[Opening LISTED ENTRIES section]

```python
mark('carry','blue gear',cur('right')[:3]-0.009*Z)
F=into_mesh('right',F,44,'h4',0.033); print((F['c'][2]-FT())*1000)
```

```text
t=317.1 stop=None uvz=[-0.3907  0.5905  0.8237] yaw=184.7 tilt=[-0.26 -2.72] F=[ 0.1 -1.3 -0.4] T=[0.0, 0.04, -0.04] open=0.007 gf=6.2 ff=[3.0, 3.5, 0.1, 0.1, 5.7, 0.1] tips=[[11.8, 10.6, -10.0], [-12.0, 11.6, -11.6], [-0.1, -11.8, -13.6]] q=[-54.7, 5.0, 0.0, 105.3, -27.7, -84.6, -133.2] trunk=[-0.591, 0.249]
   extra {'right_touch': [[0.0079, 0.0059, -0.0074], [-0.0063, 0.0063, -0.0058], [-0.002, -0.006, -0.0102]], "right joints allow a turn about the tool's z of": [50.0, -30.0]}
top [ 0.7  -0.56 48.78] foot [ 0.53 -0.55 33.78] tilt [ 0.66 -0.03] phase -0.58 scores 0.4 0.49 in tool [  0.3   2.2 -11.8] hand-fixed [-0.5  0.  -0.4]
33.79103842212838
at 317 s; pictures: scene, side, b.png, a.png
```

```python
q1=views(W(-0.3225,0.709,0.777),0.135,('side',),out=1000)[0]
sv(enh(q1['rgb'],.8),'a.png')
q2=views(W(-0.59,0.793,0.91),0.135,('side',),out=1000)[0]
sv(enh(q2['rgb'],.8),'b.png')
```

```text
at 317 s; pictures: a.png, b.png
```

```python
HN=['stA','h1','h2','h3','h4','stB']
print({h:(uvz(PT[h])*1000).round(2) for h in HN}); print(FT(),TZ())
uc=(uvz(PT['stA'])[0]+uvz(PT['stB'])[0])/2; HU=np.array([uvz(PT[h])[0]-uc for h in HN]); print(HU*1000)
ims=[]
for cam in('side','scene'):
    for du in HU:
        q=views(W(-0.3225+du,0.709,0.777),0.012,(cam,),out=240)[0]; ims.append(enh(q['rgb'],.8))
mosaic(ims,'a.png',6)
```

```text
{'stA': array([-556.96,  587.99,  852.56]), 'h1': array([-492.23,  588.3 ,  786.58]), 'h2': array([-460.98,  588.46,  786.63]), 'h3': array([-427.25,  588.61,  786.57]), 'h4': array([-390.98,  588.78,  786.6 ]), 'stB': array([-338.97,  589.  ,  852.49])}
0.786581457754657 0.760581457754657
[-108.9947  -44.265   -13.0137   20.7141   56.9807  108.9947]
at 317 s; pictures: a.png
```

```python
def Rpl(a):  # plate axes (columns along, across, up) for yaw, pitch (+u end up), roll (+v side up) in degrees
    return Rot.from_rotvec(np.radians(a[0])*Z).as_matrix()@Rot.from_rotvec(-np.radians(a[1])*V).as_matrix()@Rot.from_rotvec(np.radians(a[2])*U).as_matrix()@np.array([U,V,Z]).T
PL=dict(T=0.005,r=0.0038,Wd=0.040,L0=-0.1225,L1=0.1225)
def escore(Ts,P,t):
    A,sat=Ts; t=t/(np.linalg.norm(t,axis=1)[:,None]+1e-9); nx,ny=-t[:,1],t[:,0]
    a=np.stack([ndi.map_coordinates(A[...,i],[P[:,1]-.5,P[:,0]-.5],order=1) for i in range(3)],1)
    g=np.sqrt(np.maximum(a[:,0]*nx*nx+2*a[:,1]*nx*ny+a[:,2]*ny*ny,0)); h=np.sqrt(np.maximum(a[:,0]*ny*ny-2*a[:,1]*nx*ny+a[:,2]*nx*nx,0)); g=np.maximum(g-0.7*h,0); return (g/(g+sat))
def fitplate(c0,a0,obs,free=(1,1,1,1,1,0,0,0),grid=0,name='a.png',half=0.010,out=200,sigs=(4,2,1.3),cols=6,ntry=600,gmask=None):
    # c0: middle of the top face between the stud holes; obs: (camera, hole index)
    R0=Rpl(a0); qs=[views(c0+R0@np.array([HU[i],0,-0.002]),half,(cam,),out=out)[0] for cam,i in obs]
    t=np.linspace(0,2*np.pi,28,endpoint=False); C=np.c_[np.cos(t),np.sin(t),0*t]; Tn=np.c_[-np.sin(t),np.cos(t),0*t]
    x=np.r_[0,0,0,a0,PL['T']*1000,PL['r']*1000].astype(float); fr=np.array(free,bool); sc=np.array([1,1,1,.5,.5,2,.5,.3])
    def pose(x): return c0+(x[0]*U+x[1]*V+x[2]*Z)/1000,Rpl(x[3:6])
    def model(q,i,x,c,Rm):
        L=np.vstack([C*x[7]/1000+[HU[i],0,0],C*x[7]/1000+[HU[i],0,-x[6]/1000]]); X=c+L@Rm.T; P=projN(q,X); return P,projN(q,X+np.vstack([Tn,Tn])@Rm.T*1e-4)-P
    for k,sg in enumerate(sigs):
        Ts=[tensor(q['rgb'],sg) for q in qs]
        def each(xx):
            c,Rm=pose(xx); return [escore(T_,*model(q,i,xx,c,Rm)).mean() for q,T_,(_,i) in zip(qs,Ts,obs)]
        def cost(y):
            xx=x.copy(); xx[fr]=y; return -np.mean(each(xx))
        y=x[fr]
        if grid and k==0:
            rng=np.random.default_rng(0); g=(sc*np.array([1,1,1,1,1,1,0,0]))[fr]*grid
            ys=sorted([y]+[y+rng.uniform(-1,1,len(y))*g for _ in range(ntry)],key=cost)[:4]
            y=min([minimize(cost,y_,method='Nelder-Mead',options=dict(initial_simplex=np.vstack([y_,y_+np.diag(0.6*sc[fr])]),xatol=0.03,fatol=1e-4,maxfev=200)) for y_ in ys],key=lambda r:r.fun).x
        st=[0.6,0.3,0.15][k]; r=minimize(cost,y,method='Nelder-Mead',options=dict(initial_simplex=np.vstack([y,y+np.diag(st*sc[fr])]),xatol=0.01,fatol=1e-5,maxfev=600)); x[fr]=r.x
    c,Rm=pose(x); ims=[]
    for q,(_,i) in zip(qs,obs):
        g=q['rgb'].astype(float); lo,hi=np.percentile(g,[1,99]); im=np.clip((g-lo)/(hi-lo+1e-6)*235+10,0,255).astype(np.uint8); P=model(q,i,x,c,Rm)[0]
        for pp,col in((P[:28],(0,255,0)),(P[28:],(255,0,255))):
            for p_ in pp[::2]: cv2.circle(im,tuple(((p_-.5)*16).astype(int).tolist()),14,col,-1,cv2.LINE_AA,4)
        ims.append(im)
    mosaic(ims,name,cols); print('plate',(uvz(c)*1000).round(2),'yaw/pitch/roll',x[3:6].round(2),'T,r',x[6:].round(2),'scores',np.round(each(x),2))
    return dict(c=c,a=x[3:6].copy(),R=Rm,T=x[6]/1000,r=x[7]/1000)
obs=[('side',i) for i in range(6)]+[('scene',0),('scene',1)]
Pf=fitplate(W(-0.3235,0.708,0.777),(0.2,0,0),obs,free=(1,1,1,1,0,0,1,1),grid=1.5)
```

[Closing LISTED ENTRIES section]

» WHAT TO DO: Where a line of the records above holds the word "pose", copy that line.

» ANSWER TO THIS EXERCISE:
    def pose(x): return c0+(x[0]*U+x[1]*V+x[2]*Z)/1000,Rpl(x[3:6])
            c,Rm=pose(xx); return [escore(T_,*model(q,i,xx,c,Rm)).mean() for q,T_,(_,i) in zip(qs,Ts,obs)]
    c,Rm=pose(x); ims=[]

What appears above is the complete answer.